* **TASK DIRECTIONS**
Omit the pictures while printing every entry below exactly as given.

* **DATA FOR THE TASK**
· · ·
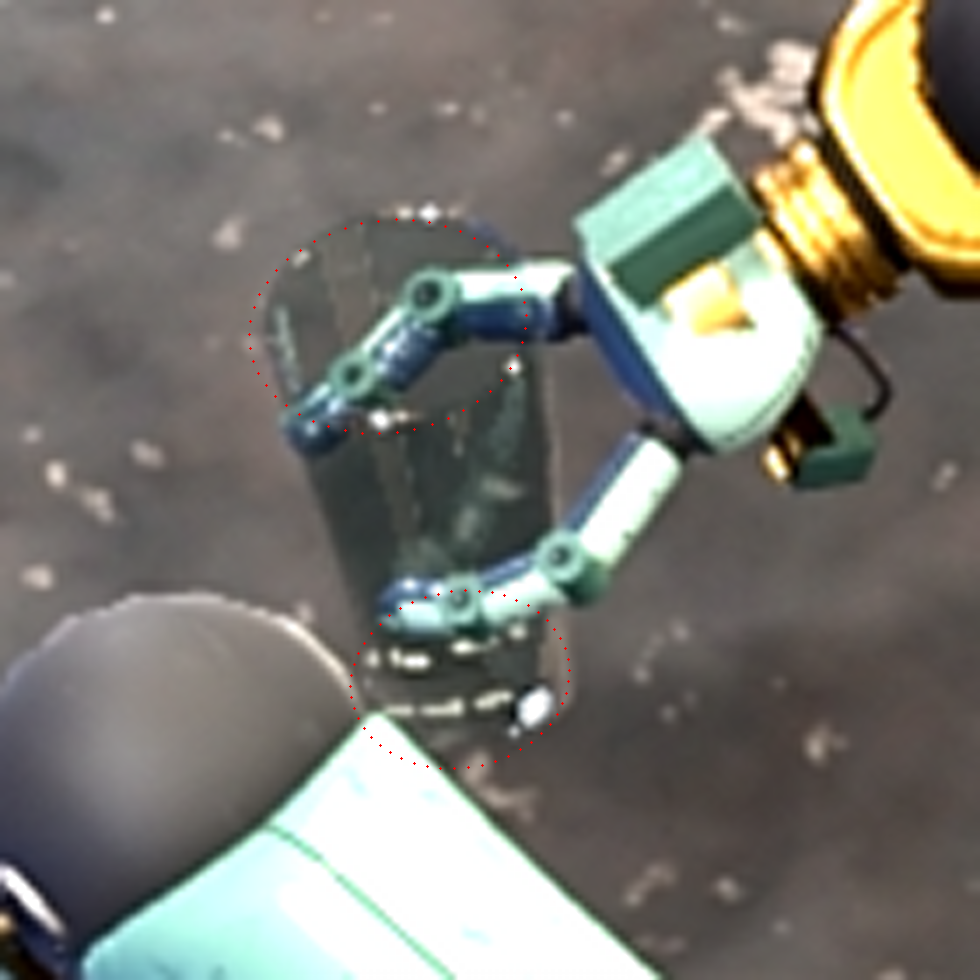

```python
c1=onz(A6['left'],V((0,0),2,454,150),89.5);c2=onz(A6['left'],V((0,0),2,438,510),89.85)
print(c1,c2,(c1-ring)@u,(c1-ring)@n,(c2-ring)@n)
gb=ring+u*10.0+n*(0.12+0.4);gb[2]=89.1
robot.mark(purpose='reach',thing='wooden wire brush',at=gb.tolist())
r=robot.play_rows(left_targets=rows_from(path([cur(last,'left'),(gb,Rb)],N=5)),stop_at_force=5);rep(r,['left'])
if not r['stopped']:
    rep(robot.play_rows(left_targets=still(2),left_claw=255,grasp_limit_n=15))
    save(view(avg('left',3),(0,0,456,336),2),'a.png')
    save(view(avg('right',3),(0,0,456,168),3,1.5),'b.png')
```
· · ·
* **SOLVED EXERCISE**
```python
c1=onz(A6['left'],V((0,0),2,454,150),89.5);c2=onz(A6['left'],V((0,0),2,438,510),89.85)
print(c1,c2,(c1-ring)@u,(c1-ring)@n,(c2-ring)@n)
gb=ring+u*10.0+n*(0.12+0.4);gb[2]=89.1
robot.mark(purpose='reach',thing='wooden wire brush',at=gb.tolist())
r=robot.play_rows(left_targets=rows_from(path([cur(last,'left'),(gb,Rb)],N=5)),stop_at_force=5);rep(r,['left'])
if not r['stopped']:
    rep(robot.play_rows(left_targets=still(2),left_claw=255,grasp_limit_n=15))
    save(view(avg('left',3),(0,0,456,336),2),'a.png')
    save(view(avg('right',3),(0,0,456,168),3,1.5),'b.png')
```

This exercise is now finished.